Director Wang Bing’s new film selected for Venice Film Festival, suspected of crossing the red line and banned by Chinese internet users.

Chinese documentary director Wang Bing was recently nominated for the main competition of the 81st Venice Film Festival with the final chapter of his “Youth” trilogy, “Youth: Homecoming.” However, suspected of leaving the country to participate in the festival without obtaining the Dragon Seal (Mainland China’s film screening permit) from the Chinese Communist Party, the film “Youth: Homecoming” and all of Wang Bing’s works were banned by the popular Chinese forum “Douban.”
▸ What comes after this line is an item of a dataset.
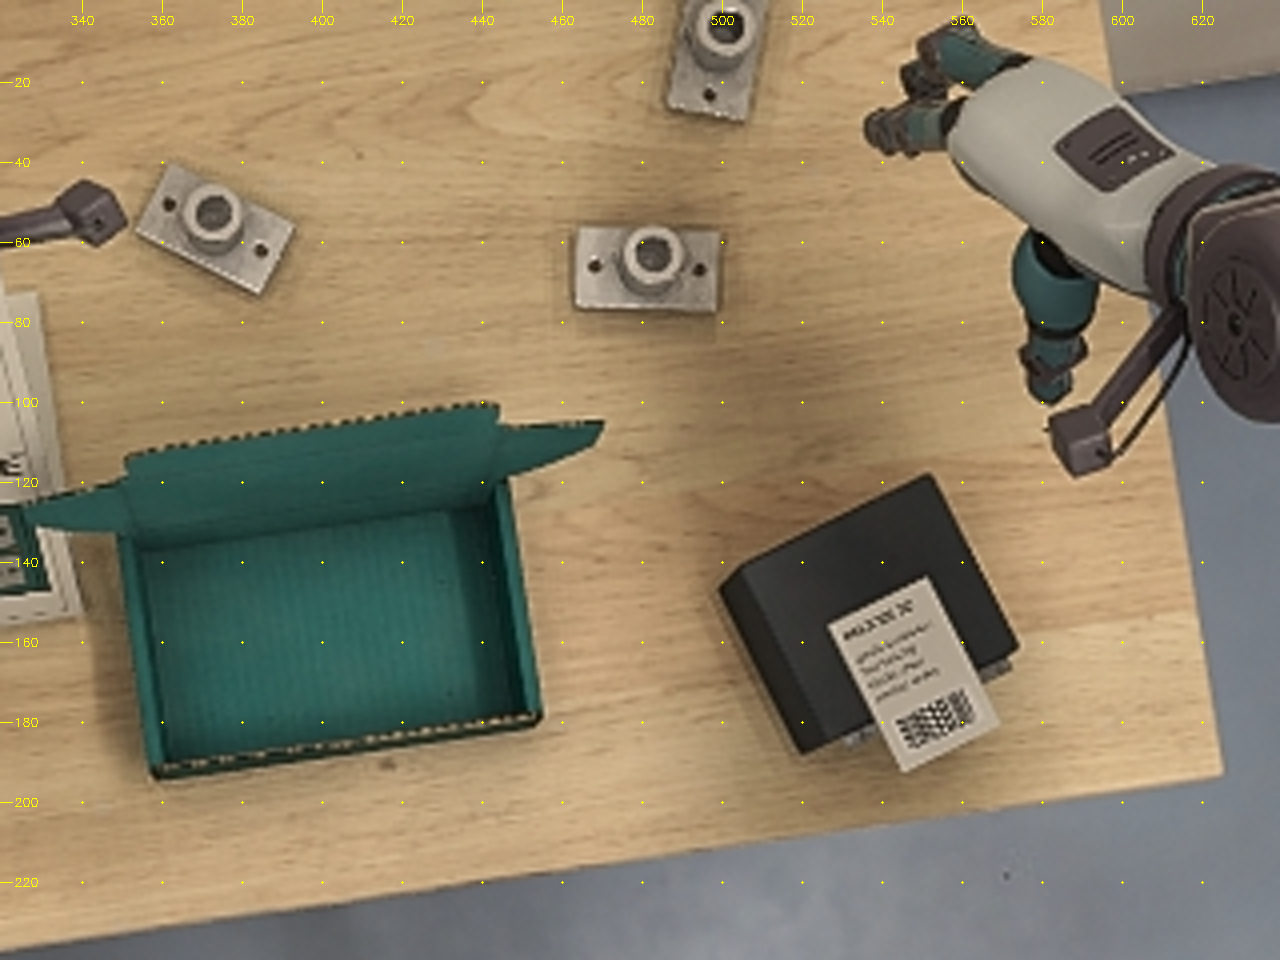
Despite the initial excitement of Wang Bing’s “Youth: Homecoming” being selected for the Venice Film Festival, the Chinese online forum Douban suddenly took down Wang Bing’s introduction page and works catalog. Investigation by reporters revealed that an article titled “Venice Film Festival lineup: Wang Bing’s ‘Youth: Homecoming’ nominated for the main competition” on the mainland portal site Sohu was no longer accessible, showing a “404” error. Additionally, a Weibo movie blogger who reported on Wang Bing’s nomination for the festival modified their article, referring to Wang Bing as “wang兵,” presumably to avoid triggering sensitive terms related to Wang Bing.

In response to Wang Bing and his works being banned on Chinese websites, netizens commented, “Being banned seems like an honor medal; just look at the blacklist to find the ones worth watching,” “There are not many good film and television works in China. If you want to find good Chinese movies and TV shows, look in the banned list,” “Now I have to watch ‘Youth: Homecoming.'”

At 56 years old, Wang Bing is known for his realistic documentary filmmaking, with his works frequently receiving accolades. In 2023, his documentary trilogy “Youth,” specifically “Youth: Spring,” was selected for the main competition at the Cannes Film Festival, where it won the Golden Horse Award for Best Documentary.

In 2024, following the selection of “Youth: Bitter,” another part of the “Youth” trilogy, for the international competition at the 77th Locarno Film Festival, Wang Bing’s final chapter “Youth: Homecoming” was announced as one of the most anticipated entries in the main competition of the 81st Venice Film Festival on July 23. With this film, Wang Bing will compete for the prestigious Golden Lion Award alongside 20 other films from around the world.

Wang Bing’s films focus on marginalized groups and exhibit a somber style. He places the camera near his subjects to record them for extended periods without interference, allowing the films to naturally showcase the vitality and struggles of ordinary people in the vastness of nature.

As early as 2002, Wang Bing independently produced the documentary “West of the Tracks,” which depicted the decline of Shenyang’s old industrial area and had a runtime of 7 hours. The film not only won numerous international awards but was also ranked second in the annual top ten list by the French film magazine “Les Cahiers du Cinéma” in 2004. In 2010, his feature film “The Ditch,” portraying the hellish life in a labor re-education farm around the 1960s, was selected for the official competition of the 67th Venice Film Festival. His oral history documentary on labor re-education, “Til Madness Do Us Part,” received the top prize at Japan’s Yamagata International Documentary Film Festival in 2007. In 2012, his documentary “Three Sisters,” focusing on the survival conditions of left-behind children, won the Horizon Award at the Venice Film Festival.

Despite being a world-renowned documentary filmmaker, none of Wang Bing’s films have been released in China, and some of his works are unsearchable even on Chinese websites. Faced with the relentless and intensified ideological censorship by the Chinese Communist Party, Wang Bing once remarked, “To have a film publicly screened (in China), I must pass the review of the State Administration of Radio, Film, and Television, but I have never applied, and I never will. I think it’s tedious and meaningless.”